I started walking back toward Shingleton, hoping the next thing that I crossed paths with had really small teeth and hated the taste of people. I thought about the fact that everything from my dorm room was also stranded in the 300ZX: my Type 1 diabetes medical equipment. My clothes. My television. But most important, my PlayStation.

A vehicle was moving my way: a mid-'90s Pontiac Trans Sport. I reluctantly held my thumb out. It's a van that can accommodate up to seven people, but when you see one, you wonder if that's seven people in seats, or two columns of people stacked vertically.

It signaled and pulled over. I walked to the passenger side of the van and got in. My heart dropped.

There, atop the mini shelf on the dashboard of this creepy Pontiac van, sat a new-in-the-box fusible link from NAPA. "Dude, I need this," I told the guy before saying hello or explaining anything. The man piloting this portable-vacuum-shaped van told me he was an electrical engineering student from Michigan Tech University. I was, in a word, stoked.

He was not interested in my 300ZX at all. It could have been a DeLorean, for all he cared. He spent a few minutes scanning the engine bay, as I blabbed about the 3.0-liter V-6 being an interference engine, and the two Z's I had in high school, one of them turbo. Not even an "uh-huh." Then he said, "Oh, that's why." The previous owner had replaced the clutch fan, which would normally bolt to the water pump and cool the engine, with electric fans from a Ford Taurus. It's a common modification to the Z because Taurus parts are cheap. He showed me that the relay for the fans was wired backward, and this wire here needed to go to that tab there. He asked me: "Does the power switch for these ever get warm?" I said, "Oh yeah, all the time." Oh, that's why. Unfortunately, neither of us had a crimping tool or crimp terminals, which meant that fusible link he magically had was useless.

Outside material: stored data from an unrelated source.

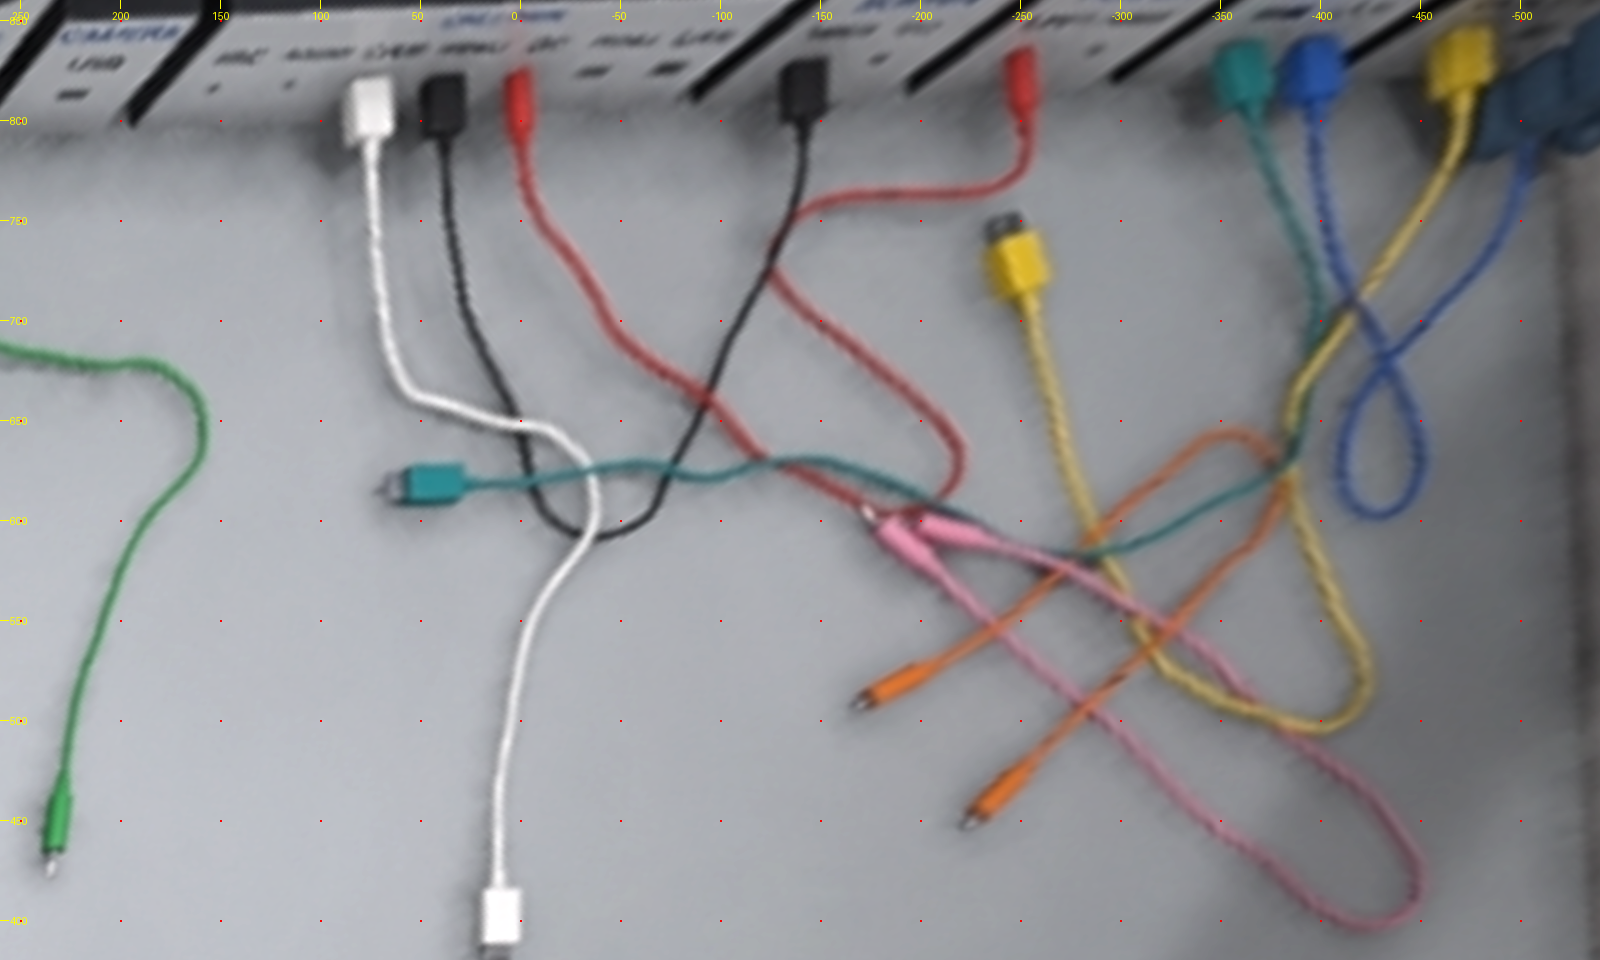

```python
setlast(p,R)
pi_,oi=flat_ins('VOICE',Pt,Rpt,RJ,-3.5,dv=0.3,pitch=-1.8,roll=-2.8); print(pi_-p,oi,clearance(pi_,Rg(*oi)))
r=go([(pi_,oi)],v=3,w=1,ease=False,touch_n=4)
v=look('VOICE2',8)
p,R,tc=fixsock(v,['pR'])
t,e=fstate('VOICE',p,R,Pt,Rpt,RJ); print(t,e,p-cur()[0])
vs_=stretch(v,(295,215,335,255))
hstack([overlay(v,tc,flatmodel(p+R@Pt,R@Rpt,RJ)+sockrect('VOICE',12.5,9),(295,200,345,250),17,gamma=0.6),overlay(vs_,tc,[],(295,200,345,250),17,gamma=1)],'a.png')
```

Photo credit: Car and Driver
Photo credit: Car and Driver

This fellow college student drove me 45 minutes in the opposite direction he was traveling, so we could wait 20 minutes for a parts store to open. We got what we needed and drove 45 minutes back to my stranded car to begin roadside repair. The crimping tool we purchased was junk and immediately bent out of shape on the first crimp attempt. So there we were, on the side of the roadway, using a rock and a hammer to crimp wires together. We also added an inline fuse between the relay and the fusible link to prevent this from ever happening again. Everything was beaten back together, and the car fired up.